The reporter learned from the Institute of Modern Physics of the Chinese Academy of Sciences that a scientific research team composed of the institute and cooperative units recently synthesized new nuclides osmium-160 and tungsten-156 for the first time. The relevant results were published in the international academic journal Physical Review Letters on February 15.

The atomic nucleus is a quantum many-body system composed of protons and neutrons. Different numbers of protons and neutrons constitute atomic nuclei with different properties. Scientists call them nuclides. Synthesizing and studying new nuclides is not only of great significance for understanding the structure of matter, but also provides important information for understanding the evolution of the celestial environment, and is an important means of exploring the mysteries of nature.

The positions of the new nuclides osmium-160 and tungsten-156 on the nuclide map. Picture/Yang Huabin

The research team relied on the Lanzhou Heavy Ion Accelerator and used the gas-filled recoil nuclear spectrometer SHANS to synthesize new nuclides osmium-160 and tungsten-156 through a fusion evaporation reaction. Osmium-160 (neutron number 84) is alpha radioactive, while tungsten-156 (neutron number 82) is radioactive in beta+ decay. The team measured the alpha decay particle energy and half-life of osmium-160 and the half-life of tungsten-156, among other properties.

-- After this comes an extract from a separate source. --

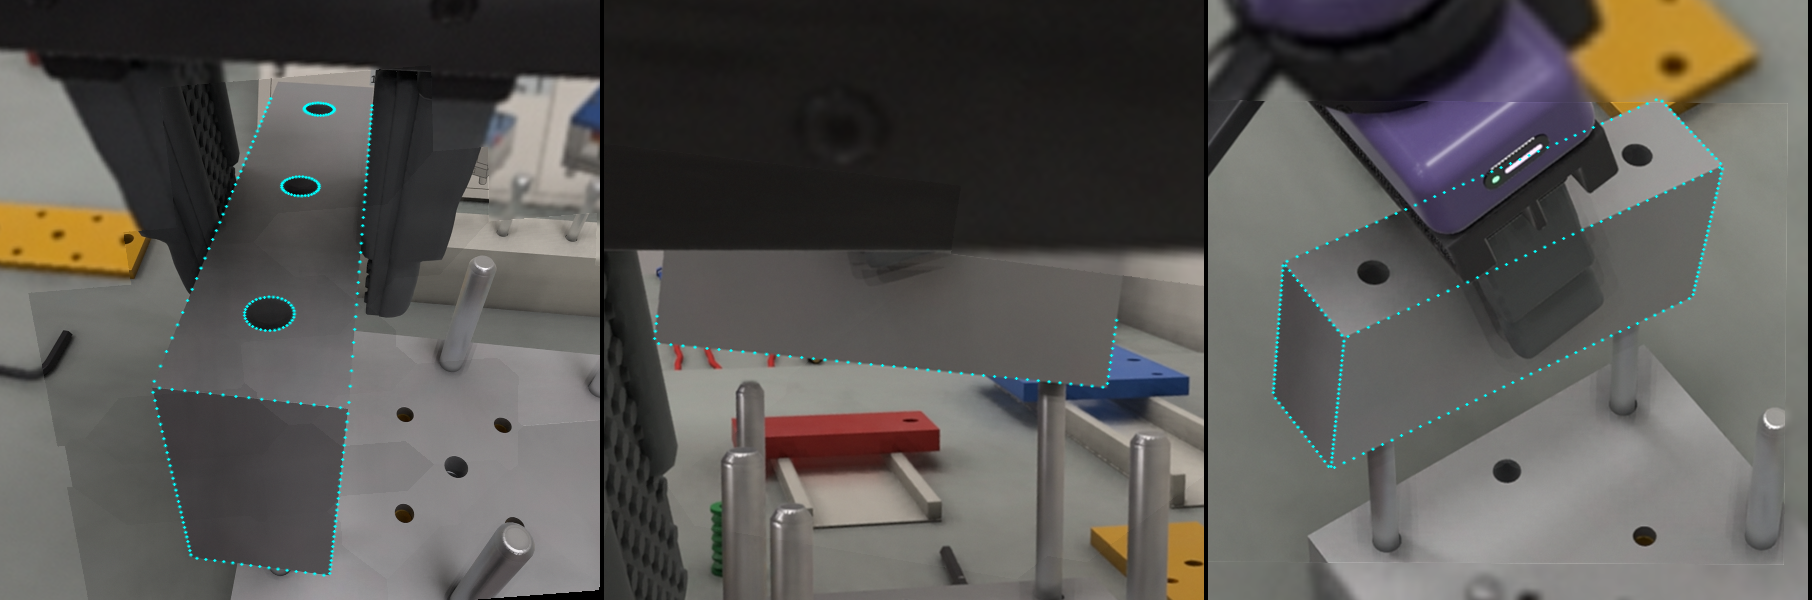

Through systematic analysis of new measurement data and existing data, the researchers found that when the atomic number is greater than 68, the preformation probability of alpha particles with neutron numbers 84 and 85 gradually becomes smaller, revealing that the neutron number is 82 The phenomenon that the shell effect is enhanced in neutron-deficient nuclides. Further research suggests that the reason for the enhanced effect is the continuous approach to the potentially stable double phantom nucleus - lead-164 (number of protons is 82, number of neutrons is 82).

Gas Recoil Nuclear Spectrometer SHANS

This study clearly shows for the first time the evolution of a neutron shell with a neutron number of 82 on the neutron-deficient nuclide side, and at the same time, my country's new nuclide research has entered a new nuclear region.